GST is sure to rise to 15% and no government wants to introduce a tax rise in an election year, effectively ruling out an April 1, 2011, introduction date.
Even with some significant improvements to the money New Zealanders receive in their back pocket, the Government will not want to risk a backlash to an increase in GST from 12.5% to 15% - even with the expected compensation packages for people on benefits, pensions and the minimum wage.
The Otago Daily Times understands some of those changes are being firmed up this month.
Most will be finished by early April so they can be announced in the Budget.
Revenue Minister Peter Dunne described the forthcoming tax package as "the big bang for the bucks" approach.

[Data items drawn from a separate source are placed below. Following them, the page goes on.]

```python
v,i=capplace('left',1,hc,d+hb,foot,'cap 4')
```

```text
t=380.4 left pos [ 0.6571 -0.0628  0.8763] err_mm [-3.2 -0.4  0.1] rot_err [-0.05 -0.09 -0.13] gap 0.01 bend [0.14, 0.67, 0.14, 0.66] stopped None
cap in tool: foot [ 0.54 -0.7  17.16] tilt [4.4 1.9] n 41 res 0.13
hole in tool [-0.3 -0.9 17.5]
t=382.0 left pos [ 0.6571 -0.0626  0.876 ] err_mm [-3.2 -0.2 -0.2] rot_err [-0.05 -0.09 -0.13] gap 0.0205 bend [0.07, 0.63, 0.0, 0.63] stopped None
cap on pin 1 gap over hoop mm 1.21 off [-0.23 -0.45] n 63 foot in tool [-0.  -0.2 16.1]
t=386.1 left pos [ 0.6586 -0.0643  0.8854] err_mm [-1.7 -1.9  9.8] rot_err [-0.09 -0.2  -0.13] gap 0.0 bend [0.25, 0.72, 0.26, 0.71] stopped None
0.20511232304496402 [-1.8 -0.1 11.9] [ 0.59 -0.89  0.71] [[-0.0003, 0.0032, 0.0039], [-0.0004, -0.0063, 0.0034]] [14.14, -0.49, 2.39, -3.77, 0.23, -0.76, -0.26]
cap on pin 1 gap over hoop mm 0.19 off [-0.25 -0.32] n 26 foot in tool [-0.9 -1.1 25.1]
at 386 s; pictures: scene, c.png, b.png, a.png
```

There was no point rearranging the deck chairs when there was a chance to lift New Zealand back into the leading tax systems of the world in one hit, he said in an interview.
It is expected depreciation rules around the ownership of commercial property will change, GST will rise to 15% and the top tax rate of 38% will be aligned with the trust rate of 33%.
Some commentators have predicted that the alignment of the top and trust tax rates will mean both move to 36%, but indications last week showed it was more likely the top rate would move immediately to 33% on October 1.
Mr Dunne said about 10,000 families were using trusts to minimise the tax they paid.
While the Government had indicated there would be no changes to Working for Families, the use of trusts was likely to be changed to reduce opportunities for tax avoidance.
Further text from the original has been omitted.